As Prepared for Delivery on October 15, 2020
Earlier this year, the Derivatives rule was identified as possible relief to help credit unions given the low rate environment and mortgage activity to give credit unions more flexibility to help members during the economic downturn and low rate environment and be able to hedge the interest rate risk from putting these loans in portfolio.
I am pleased that we have been able to refine the derivative rule and make it more flexible for federal credit unions. This is indeed an unprecedented and uncertain time for all credit unions as they are facing the economic fallout from the COVID-19 pandemic.
The financial challenges that arise from high unemployment, falling interest rates, and compressed net interest margins are happening right before our eyes and are making it increasingly challenging for credit unions. Any tool that can efficiently and effectively improve financial performance and strengthen liquidity and capital is a sound pursuit, provided it can be done safely and affordably.
On its surface, the derivative rule may not seem like an obvious action for responding to the current financial pressures facing credit unions during this crisis. However, I believe that enhancing the ability of federal credit unions to better protect themselves against market risks is critically important at all times. In fact, managing balance sheet risks through a time of disruption and uncertainty underscores how important it is for credit unions to have tools, like financial derivatives, at their disposal to help guard against volatile economic periods that can hurt liquidity, earnings and capital.
I know the very word “derivative” can have a negative connotation and carries a high-risk stigma. So, let us be clear, we are talking about a conservatively utilized subset of financial derivatives within a prudential framework that are used to strengthen a credit union’s risk management. And, we are only talking about the kind of derivatives that offer straightforward interest rate risk protection, such as interest rate swaps, futures and caps. We never contemplated permitting non-interest rate risk contracts or allowing credit unions to speculate by underwriting options to generate income or by doing transactions that were not hedging their own balance sheets.
I support this rule because we have observed credit unions successfully using derivatives to hedge risk arising from changes in market interest rates. These institutions have navigated the learning curve and built up their systems and expertise in a way that demonstrates it can be safely done. After years of supervising Derivatives and seeing these successes, we can reasonably conclude they play a critical role in helping to reduce the uncertainty that comes from changing interest rates for credit unions that use them.
One area that does concern me is the prominence of the LIBOR rate in the realm of the interest rate swap market. The fact that LIBOR is going to be discontinued in the near future raises significant questions about its replacement and the impact on outstanding contracts written with the LIBOR index. I know staff is continuously monitoring the eventual cessation of LIBOR scheduled by the end of 2021 and we have made this one of the NCUA’s supervisory priorities.

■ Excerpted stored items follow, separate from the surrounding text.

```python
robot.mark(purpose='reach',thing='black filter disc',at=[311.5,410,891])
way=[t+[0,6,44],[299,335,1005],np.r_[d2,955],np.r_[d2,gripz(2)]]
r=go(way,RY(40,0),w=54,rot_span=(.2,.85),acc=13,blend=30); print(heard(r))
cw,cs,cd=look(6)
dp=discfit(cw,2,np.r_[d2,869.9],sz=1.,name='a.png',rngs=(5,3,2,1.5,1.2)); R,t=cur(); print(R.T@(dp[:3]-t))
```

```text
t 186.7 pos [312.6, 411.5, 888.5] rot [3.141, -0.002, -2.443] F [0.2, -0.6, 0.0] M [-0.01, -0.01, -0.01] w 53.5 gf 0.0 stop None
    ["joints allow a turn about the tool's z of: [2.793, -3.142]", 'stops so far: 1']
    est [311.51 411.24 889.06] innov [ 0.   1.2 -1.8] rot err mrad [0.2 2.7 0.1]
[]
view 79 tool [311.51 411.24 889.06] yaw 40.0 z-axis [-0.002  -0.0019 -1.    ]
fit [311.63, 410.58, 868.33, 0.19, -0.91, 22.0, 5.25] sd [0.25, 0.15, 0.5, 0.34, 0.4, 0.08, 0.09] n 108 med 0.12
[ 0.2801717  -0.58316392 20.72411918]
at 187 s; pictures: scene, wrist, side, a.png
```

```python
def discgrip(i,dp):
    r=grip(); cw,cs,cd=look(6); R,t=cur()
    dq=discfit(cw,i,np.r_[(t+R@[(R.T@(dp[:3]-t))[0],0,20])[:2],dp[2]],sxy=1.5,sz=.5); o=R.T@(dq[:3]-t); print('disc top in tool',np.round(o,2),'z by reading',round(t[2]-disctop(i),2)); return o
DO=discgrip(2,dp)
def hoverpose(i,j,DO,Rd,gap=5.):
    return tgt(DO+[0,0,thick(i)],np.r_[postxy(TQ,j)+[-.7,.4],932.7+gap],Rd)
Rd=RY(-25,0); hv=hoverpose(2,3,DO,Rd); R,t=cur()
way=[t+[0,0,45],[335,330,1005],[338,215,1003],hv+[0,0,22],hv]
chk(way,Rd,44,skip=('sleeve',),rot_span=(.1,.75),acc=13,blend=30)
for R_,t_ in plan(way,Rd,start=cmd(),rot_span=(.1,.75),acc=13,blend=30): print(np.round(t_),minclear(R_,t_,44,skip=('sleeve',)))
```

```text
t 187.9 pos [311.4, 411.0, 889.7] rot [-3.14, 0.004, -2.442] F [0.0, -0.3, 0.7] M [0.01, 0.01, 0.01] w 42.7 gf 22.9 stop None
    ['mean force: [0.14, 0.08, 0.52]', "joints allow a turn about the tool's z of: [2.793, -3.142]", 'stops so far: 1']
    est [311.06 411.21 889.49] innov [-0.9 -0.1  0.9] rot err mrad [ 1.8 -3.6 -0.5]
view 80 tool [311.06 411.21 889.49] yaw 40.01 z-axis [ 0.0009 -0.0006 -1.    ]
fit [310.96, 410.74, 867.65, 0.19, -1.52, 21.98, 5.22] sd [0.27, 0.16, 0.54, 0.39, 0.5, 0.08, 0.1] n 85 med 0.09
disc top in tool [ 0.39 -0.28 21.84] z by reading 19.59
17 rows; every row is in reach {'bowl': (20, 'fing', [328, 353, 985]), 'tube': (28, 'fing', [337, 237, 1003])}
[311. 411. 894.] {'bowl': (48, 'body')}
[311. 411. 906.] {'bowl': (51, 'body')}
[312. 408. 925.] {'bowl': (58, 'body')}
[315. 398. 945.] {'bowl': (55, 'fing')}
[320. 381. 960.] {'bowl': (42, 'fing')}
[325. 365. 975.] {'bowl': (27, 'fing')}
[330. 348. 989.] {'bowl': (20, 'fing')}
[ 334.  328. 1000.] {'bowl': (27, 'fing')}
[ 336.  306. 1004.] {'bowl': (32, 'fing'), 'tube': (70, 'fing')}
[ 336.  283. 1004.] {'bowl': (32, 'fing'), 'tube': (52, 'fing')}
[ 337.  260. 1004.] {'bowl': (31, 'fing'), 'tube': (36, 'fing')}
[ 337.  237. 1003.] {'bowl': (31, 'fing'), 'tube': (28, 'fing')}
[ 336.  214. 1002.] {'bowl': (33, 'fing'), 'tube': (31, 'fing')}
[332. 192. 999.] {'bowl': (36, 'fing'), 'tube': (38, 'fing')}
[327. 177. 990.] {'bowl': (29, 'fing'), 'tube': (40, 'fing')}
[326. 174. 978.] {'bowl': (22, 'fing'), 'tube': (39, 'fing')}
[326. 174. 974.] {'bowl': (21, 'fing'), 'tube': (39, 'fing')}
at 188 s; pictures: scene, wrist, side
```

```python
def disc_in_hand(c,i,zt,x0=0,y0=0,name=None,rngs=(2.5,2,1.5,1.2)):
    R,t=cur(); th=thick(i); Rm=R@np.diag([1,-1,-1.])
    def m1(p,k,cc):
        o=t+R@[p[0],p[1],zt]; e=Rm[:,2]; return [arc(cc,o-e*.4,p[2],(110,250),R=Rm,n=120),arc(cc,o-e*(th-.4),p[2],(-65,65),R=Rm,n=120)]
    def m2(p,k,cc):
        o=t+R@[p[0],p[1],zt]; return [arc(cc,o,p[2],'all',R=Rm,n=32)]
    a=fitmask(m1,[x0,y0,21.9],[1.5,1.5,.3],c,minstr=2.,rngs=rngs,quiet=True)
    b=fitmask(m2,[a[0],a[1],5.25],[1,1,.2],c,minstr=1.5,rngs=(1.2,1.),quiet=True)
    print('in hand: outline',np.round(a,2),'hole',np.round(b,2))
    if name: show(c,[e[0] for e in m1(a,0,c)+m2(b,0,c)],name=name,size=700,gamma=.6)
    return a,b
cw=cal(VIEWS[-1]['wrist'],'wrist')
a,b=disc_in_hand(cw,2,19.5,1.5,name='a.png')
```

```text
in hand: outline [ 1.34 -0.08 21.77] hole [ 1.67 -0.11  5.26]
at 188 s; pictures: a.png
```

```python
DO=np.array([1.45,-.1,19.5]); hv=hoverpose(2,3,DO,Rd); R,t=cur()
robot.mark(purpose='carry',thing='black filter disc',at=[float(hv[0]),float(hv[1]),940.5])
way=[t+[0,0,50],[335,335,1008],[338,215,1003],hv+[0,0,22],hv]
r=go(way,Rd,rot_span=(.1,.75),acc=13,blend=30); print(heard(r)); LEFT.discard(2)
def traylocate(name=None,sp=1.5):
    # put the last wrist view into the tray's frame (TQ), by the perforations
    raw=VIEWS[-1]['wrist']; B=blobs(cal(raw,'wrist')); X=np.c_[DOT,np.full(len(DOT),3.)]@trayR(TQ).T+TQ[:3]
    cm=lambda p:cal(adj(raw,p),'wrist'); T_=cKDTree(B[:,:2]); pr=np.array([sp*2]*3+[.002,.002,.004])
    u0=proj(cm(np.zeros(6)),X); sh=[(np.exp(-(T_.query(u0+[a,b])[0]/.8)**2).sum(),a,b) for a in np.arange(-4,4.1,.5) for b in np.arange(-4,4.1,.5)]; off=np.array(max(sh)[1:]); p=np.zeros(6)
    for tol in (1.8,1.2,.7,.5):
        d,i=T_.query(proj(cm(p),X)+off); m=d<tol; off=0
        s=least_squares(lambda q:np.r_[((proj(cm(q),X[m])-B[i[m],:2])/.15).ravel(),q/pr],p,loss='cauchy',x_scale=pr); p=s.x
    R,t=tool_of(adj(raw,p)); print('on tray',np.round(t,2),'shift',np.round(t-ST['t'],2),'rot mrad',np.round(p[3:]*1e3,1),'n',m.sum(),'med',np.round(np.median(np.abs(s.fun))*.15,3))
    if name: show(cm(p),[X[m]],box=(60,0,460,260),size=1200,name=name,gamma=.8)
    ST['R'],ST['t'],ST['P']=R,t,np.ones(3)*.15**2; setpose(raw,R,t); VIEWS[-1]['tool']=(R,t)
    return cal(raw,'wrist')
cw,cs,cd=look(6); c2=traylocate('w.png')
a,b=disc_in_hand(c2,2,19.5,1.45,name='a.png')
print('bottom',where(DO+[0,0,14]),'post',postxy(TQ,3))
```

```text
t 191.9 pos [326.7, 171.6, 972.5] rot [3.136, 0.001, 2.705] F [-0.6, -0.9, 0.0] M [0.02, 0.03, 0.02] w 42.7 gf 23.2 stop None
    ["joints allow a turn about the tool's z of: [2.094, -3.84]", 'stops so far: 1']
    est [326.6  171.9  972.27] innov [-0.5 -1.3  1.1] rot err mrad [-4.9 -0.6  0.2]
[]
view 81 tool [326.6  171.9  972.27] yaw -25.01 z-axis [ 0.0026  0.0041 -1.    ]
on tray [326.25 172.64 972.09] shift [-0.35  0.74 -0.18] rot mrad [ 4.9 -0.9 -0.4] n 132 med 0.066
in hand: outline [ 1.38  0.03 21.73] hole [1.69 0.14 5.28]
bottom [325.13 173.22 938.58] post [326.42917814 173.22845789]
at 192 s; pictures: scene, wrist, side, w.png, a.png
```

We know that derivatives can range from the most basic type of simple fixed-to-floating interest rate swaps, to more complex products like credit-default swaps, options and commodities futures. Again, we are relegating credit unions to the basic and simple varieties. As of the June 30, 2020 Call Report, we had 23 credit unions with outstanding derivative transactions in interest rate swaps and interest rate caps, totaling approximately $10.3 billion in notional amount. That’s a decent level of activity from which to guide our understanding of current derivatives use.
I know we’ve come a long way since we adopted the first rule. I appreciate the approach taken by the Board in 2014. That rule was our first comprehensive regulatory framework for these transactions and it provided a large number of Federal credit unions with the ability to pursue derivative authority through an application process. It is now almost seven years later. Now, we have the benefits of having observed the industry’s use of derivatives, our buildup of staff’s experience in supervising those activities, and the rollout of specialized training to increase our staff's knowledge of derivatives and keep it current.
The past six years have seen some significant financial trends that support the need for enhancing the derivatives rule. The industry had significant asset growth during this period increasing by 57% since the Q1 2014, with over $1.7 trillion in total assets today. Most notably, real estate assets are now 33% of all assets in the industry and a critical source of income for credit unions. Helping to protect against further net interest margin compression in a low interest rate environment continues to be a monumental challenge and I think having tools, like derivative authority, is increasingly important.
I mentioned that the safety and soundness considerations also remain paramount. I’m comfortable with the approach in this proposal, while removing the more prescriptive elements of the current rule, it retains the critical safety & soundness requirements in assessing the quality of a credit union’s personnel and internal controls for managing their derivatives program.
In summary, I believe this proposed rule will provide responsible regulatory relief without posing undue risk to the Share Insurance Fund. I will be supporting it.